Perampanel Enhances the Cardiovagal Tone and Heart Rate Variability (HRV) in Patients with Drug-Resistant Temporal Lobe Epilepsy
Abstract number :
2.239
Submission category :
7. Anti-seizure Medications / 7E. Other
Year :
2021
Submission ID :
1826583
Source :
www.aesnet.org
Presentation date :
12/5/2021 12:00:00 PM
Published date :
Nov 22, 2021, 06:54 AM
Authors :
Fedele Dono, MD - "G. d'Annunzio" University of Chieti-Pescara; Giacomo Evangelista - "G. d'Annunzio" University of Chieti-Pescara; Stefano Consoli - "G. d'Annunzio" University of Chieti-Pescara; Davide Rodorigo - "G. d'Annunzio" University of Chieti-Pescara; Francesca Anzellotti - "G. d’annunzio” University of Chieti-Pescara; Maria Vittoria De Angelis - "G. d'Annunzio" University of Chieti-Pescara; Massimiliano Faustino - "G. d'Annunzio" University of Chieti-Pescara; Laura Bonanni - "G. d'Annunzio" University of Chieti-Pescara; Angelo Di Iorio - "G. d'Annunzio" University of Chieti-Pescara; Marco Onofrj - "G. d’annunzio” University of Chieti-Pescara; Stefano Sensi - "G. D’annunzio” University of Chieti-Pescara; Frazzini Valerio - AP-HP, Epilepsy Unit, Pitié-Salpêtrière Hospital, and Sorbonne University; Catello Vollono - IRCCS Policlinico Universitario Agostino Gemelli Catholic University
Rationale: Temporal lobe epilepsy (TLE) is the most common form of focal epilepsy. The temporal lobe plays a central role in the regulation of the "Central Autonomic Network," a complex system that encompasses cortical, midbrain, and brainstem regions that regulate autonomic cardiovascular functions (Figure 1). Clinical and experimental data show that the temporal lobe's pathological involvement can generate a broad spectrum of cardiac abnormalities, including heart rate changes, abnormal atrioventricular conduction, and ventricular repolarization. Glutamate receptors are widely expressed throughout the CAN. The blockade of glutamatergic pathways in the temporal lobe affects cardio-autonomic control. Perampanel (PER) is a non-competitive agonist of the AMPA receptor, an ionotropic glutamatergic subtype. This study aims to evaluate PER effects on cardiac autonomic control in patients affected by drug-resistant TLE.

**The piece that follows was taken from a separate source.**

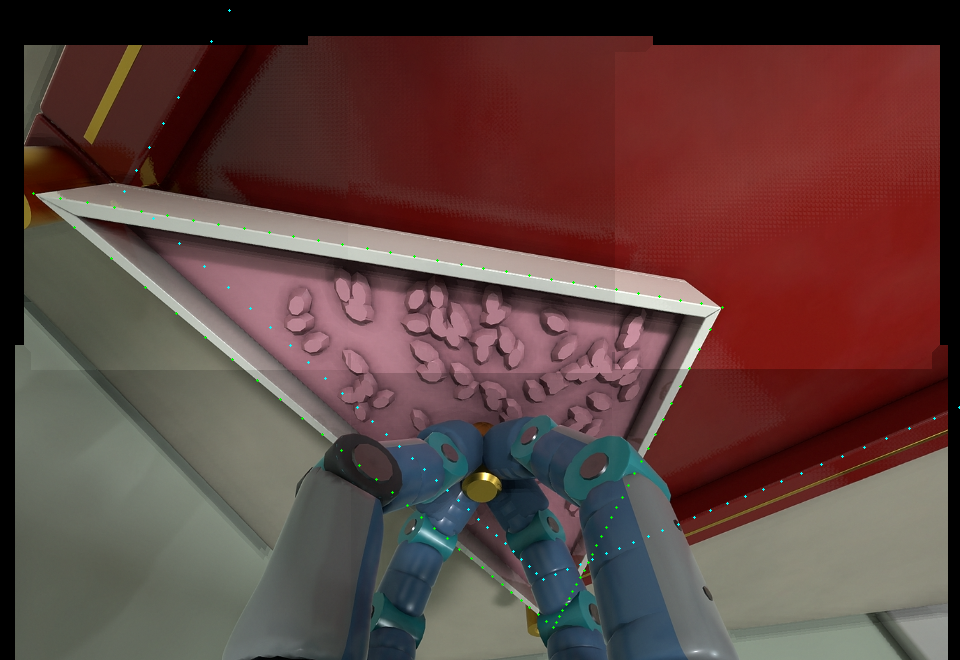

Methods: We enrolled forty adults with a diagnosis of drug-resistant TLE treated with PER as add-on therapy (PER group) and 32 drug-resistant TLE age, sex, and seizure-frequency matched controls treated with an additional ASM as add-on therapy (No-PER group). Each patient underwent a 20-minute EEG + EKG recording in resting state before and after 6 months the introduction of add-on anti-seizure therapy. Heart rate variability (HRV) analysis was performed on EKG records. Time-domain and frequency domain analysis parameters were compared before and after PER introduction.
Results: Treatment regimens, as well as patients' clinical and demographic features, are summarized in Table 1. After the administration of PER, HRV analysis of treated patients showed significantly increased high frequency (HF) (p=0.02), a parameter indicative of increased vagal tone. A reduction in low frequency (LF) (p=0.001) and low-frequency/high-frequency ratio (LF/HF) (p=0.001) was also observed. In addition, according Linear Mixed Models, a multiplicative effect for the interaction between group-treatment for time was observed for Mean RR (p=0.03), LF (p=0.001) and HF (p=0.001). For low frequency/high frequency ratio (LF/HF) only a group effect was observed (p=0.001).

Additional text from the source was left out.